Couperin (3) Leçons de Ténèbres; Lalande Psalm 50

Two very different approaches to Couperin – one dramatic, one with poise

Record and Artist Details

Composer or Director: Michel-Richard de Lalande, François Couperin

Genre:

Vocal

Label: Assai

Media Format: CD or Download

Media Runtime: 58

Mastering:

Stereo
DDD

Catalogue Number: 222412

Tracks:

Composition Artist Credit
(3) Leçons de ténèbres François Couperin, Composer
(Le) Parlement de Musique
François Couperin, Composer
Kirsten Blase, Soprano
Martin Gester, Organ
Salomé Haller, Soprano
Miserere mei Deus secundum Michel-Richard de Lalande, Composer
(Le) Parlement de Musique
Kirsten Blase, Soprano
Martin Gester, Organ
Michel-Richard de Lalande, Composer
Salomé Haller, Soprano

Composer or Director: Gérard Pesson, François Couperin

Genre:

Vocal

Label: K617

Media Format: CD or Download

Media Runtime: 58

Mastering:

Stereo
DDD

Catalogue Number: K617146

Tracks:

Composition Artist Credit
(3) Leçons de ténèbres François Couperin, Composer
François Couperin, Composer
Jean-Christophe Frisch, Flute
XVIII-21 Musique des Lumières
Contra me (miserere) Gérard Pesson, Composer
Gérard Pesson, Composer
Jean-Christophe Frisch, Flute
XVIII-21 Musique des Lumières
This isn’t quite the usual season for leçons de ténèbres, but here we have two versions of Couperin’s surviving settings, the three for the Wednesday of Holy Week: he composed the Thursday and Friday ones, too, but those are lost. The pieces, traditionally cast for soprano voice or voices, with continuo only, are settings from the Lamentations of Jeremiah, each verse preceded by a mournful, highly melismatic setting of the Hebrew letter-name that serves to number it, and culminating in a symbolic final plea for Jerusalem to return to God. Most of the performances I have heard of this very individual and very French repertory – there are examples by Charpentier, Michael Lambert, Lalande, Brossard and others from around 1700 – are done with much delicacy and a sense of what I suppose could be called ecclesiastical decorum. That is how one might imagine things were in Louis XIV’s chapel.

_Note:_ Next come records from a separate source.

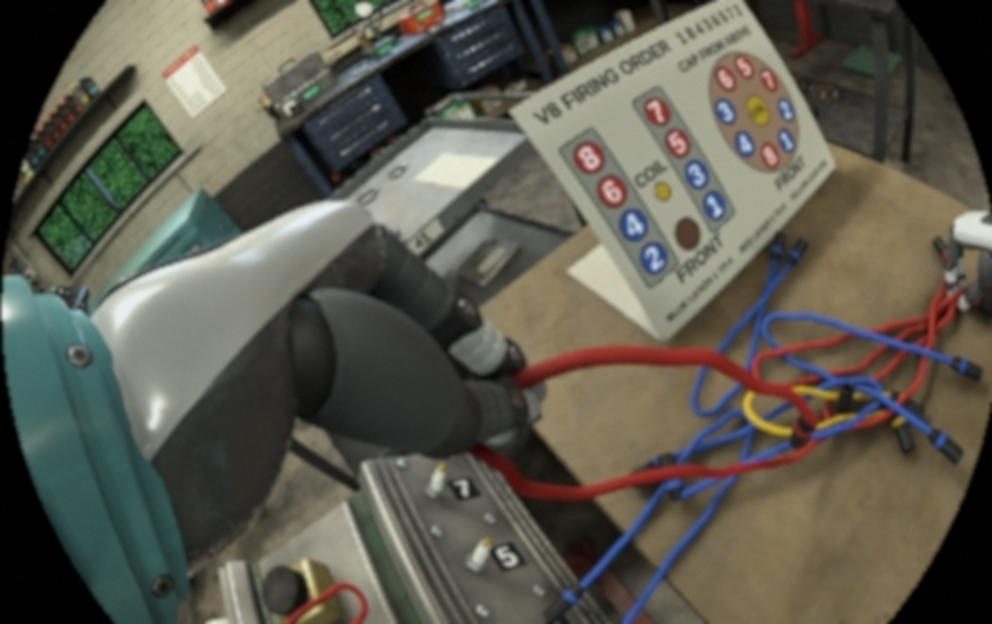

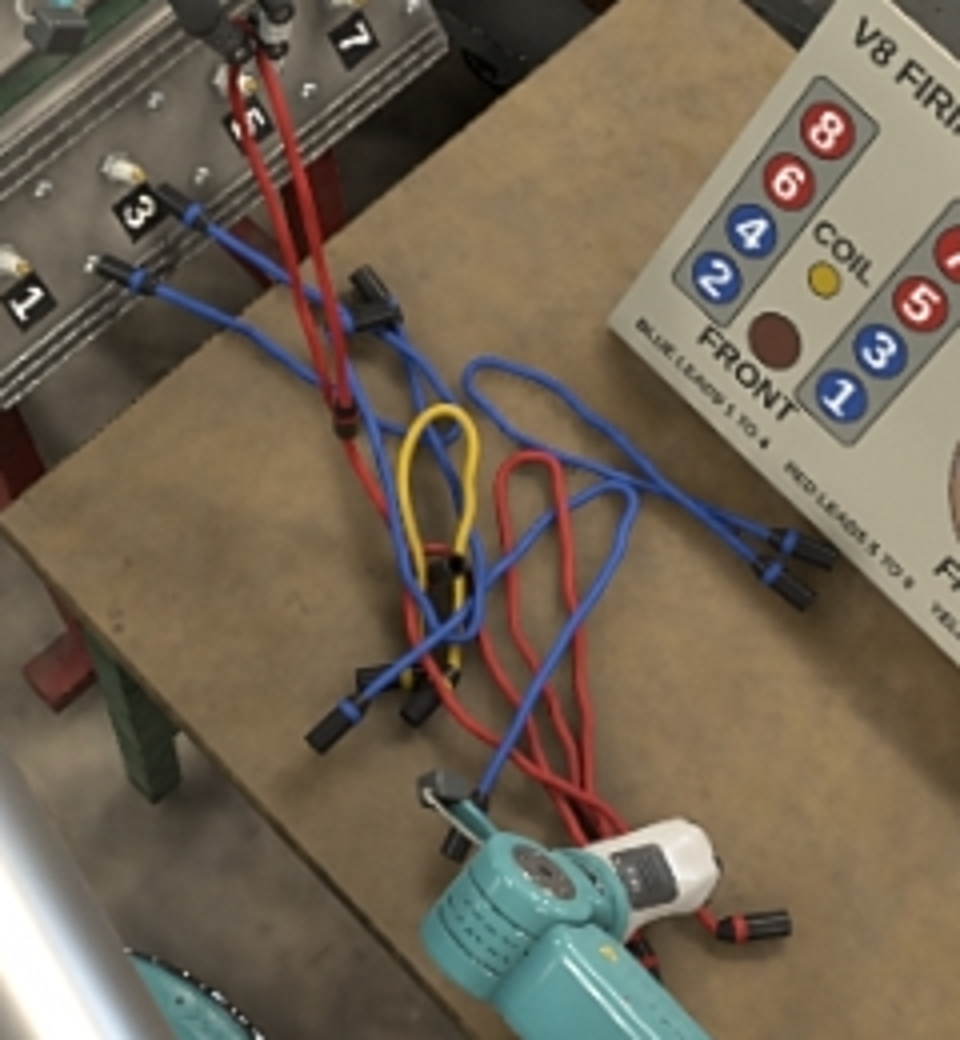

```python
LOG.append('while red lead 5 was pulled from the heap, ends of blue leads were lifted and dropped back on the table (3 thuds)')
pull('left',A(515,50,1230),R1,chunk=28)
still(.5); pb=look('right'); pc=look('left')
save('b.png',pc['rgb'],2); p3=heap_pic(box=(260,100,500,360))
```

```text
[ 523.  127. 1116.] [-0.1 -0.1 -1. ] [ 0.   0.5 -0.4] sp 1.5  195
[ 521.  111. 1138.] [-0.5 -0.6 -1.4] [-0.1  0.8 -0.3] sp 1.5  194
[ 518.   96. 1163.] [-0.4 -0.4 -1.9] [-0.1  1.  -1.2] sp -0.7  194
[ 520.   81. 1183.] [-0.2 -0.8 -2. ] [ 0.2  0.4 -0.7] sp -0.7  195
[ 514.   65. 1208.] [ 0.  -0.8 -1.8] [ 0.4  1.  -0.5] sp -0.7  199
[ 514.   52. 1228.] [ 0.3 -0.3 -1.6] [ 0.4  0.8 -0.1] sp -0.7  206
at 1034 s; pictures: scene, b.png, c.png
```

In the new spirit these days of early music-making, neither of these discs is quite like that. Indeed the version by XVIII-21 Musique des Lumières is very dramatically, very consciously, projected – sung in what might almost be called a flamboyant style. But then, here they are not presented as Louis XIV would have heard them. The recording evidently arose from dramatic performances given in Besançon in 2001. In place of the plainchant framework, they have here a prefatory vocal improvisation by Marco Horvat, responses in the form of an Arab lament for Jerusalem (by Rachid Benabdeslam) and a Jewish lament from Polish sources (sung by Horvat), and in place of the final Miserere a short new composition by Gérard Pesson, Contra me, built of fragments from the psalm beginning with the word ‘Miserere’.

While I can sympathise with the thinking behind this composite work, I am not really convinced that it holds together, at least not without the visual element that originally belonged to it. The singing of the Couperin is impassioned, especially from Stéphanie Révidat, bright and full in tone, vehement in expression, the detail of the lines sharply etched; Cyrille Gerstenhaber is perhaps more skilful at the broader shaping of the lines and rather less emphatic in manner. The dynamic changes are strongly marked though the logic behind them sometimes eluded me.

Le Parlement de Musique seem to me to capture the essential style of the leçons more surely, with singing more poised, more in keeping with the dignity of the occasion, from Kirsten Blase and also from Salomé Haller, who brings careful, shapely singing and a feeling for the long lines to the second leçon; the continuo playing, too, gives a good sense of flow towards the cadences. There is also some passion here, for example in the long setting of ‘Lamed’ in the third leçon, which is for two voices. Perhaps the treatment of linear detail here is not quite as precise as on the other CD. But the prefatory words and the response are sung in plainchant, which of course gives the leçons a much more appropriate context. The final Miserere is apparently a setting by Lalande, arranged by Brossard.

That however is left unexplained and not properly identified: the only reference to it is on the back of the CD case – it is not mentioned in the booklet. Both these booklets seem to me unsatisfactory and inconsiderate to the listener in their treatment of the text: the first prints French and English translations of the leçons but not the Latin that is sung; the second prints the Latin and a French version but not on the same page (and no English). Musically, however, the Parlement de Musique recording is certainly to be preferred.